The conjecture holds true if all natural numbers will make the succession to converge to 1 after a finite number of applications of the recursive function $f$, computing $n/2$ if $n$ is even, and $3n+1$ if $n$ is odd.

A useful observation

One useful observation is that if it holds true for $n \geq 2$ an even number, then must hold true for $f(n)=n/2$, since it is the next number in the succession. Analogously if it holds true for $n \geq 3$ an odd number, then it must hold true for $f(n)=3n+1$ too, since it is the next in the chain. In both cases, also the conjecture remains true for $2n$ the previous number in the chain, that is if $a_i=n$, then $f(a_{i-1})=f(2n)=a_i=n$, since $2n$ will always be even, and is in the same chain that $n$.

Proof

The Collatz conjecture holds for all natural numbers, and that the succession is finite (the convergence to reach 1 requires a finite number of steps).

I will proceed by induction on $a_0=n$, for natural $n \geq 1$.

Base case $a_0=1$: The succession goes: $a_0=1; a_1=3.1+1=4; a_2=2; a_3=1$. Also the succession converged in 3 steps.

Inductive hypothesis: The succession is finite an always converge to 1.

The inductive step is divided in two sub cases: the $n$ is even or the $n$ is odd.

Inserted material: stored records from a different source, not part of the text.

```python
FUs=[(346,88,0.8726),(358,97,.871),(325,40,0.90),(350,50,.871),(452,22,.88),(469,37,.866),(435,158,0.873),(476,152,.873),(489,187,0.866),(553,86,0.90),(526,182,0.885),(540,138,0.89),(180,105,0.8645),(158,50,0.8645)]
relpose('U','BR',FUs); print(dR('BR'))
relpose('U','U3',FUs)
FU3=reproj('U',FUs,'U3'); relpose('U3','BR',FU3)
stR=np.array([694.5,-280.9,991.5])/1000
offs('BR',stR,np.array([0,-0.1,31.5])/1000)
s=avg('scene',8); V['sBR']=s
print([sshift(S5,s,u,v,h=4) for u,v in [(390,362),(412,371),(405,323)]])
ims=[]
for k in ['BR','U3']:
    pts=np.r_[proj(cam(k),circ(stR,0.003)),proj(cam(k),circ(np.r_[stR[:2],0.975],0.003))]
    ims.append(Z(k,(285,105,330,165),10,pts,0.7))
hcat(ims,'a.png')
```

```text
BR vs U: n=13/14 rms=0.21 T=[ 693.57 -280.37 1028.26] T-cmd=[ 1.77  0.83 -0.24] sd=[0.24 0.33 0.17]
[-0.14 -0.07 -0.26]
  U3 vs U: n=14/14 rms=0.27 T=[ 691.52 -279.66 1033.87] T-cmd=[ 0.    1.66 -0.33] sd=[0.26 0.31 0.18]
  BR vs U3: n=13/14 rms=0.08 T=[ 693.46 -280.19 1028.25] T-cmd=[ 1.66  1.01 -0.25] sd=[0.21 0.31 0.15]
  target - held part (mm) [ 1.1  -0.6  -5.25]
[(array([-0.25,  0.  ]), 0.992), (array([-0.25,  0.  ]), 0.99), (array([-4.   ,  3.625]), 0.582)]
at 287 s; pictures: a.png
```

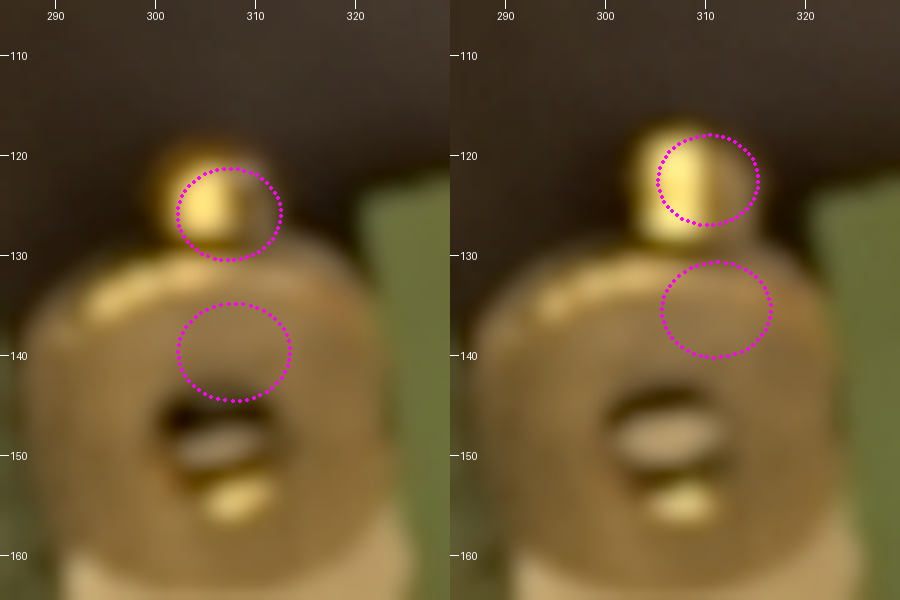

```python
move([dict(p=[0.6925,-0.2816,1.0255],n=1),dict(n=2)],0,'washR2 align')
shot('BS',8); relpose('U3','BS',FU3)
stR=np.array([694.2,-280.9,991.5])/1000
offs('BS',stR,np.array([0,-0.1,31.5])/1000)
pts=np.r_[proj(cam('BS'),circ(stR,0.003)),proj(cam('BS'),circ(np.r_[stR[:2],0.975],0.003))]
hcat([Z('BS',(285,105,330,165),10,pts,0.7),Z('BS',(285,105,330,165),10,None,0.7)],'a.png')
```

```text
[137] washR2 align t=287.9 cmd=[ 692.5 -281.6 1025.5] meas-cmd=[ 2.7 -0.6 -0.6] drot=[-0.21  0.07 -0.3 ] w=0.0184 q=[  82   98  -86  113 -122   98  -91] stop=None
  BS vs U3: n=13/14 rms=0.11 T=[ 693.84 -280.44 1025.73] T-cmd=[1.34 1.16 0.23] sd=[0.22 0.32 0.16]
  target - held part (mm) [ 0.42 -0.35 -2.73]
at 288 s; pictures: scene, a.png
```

Inductive case: $n \geq 2$ is an even number: This means that exist a natural number $q < n$ such that $a_0=n=2q$. Then the next number in the succession is $a_1=f(a_0)=f(2q)=2q/2=q$. As $q < n$ then by inductive hypothesis lets assume that for $q$ the succession converged in $s$ steps, then for $n$ must converge is $s+1$ steps.

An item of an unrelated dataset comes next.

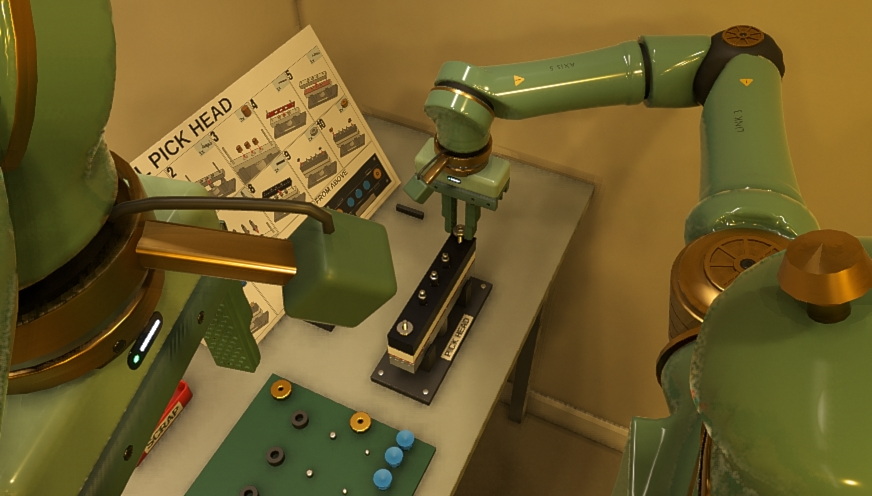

Inductive case: $n \geq 3$ is an odd number: This means that the initial number in the succession is $a_0=n$, an odd number. We can construct a virtual succession by using the number $a_{-1}=2n$, which is an even number, and it is in the same chain on the succession, since $f(a_{-1})=a_0$. As shown previously, the conjecture apply for even numbers, so it holds true for the number $2n$, and therefore for $n$ since it is one step further in the succession.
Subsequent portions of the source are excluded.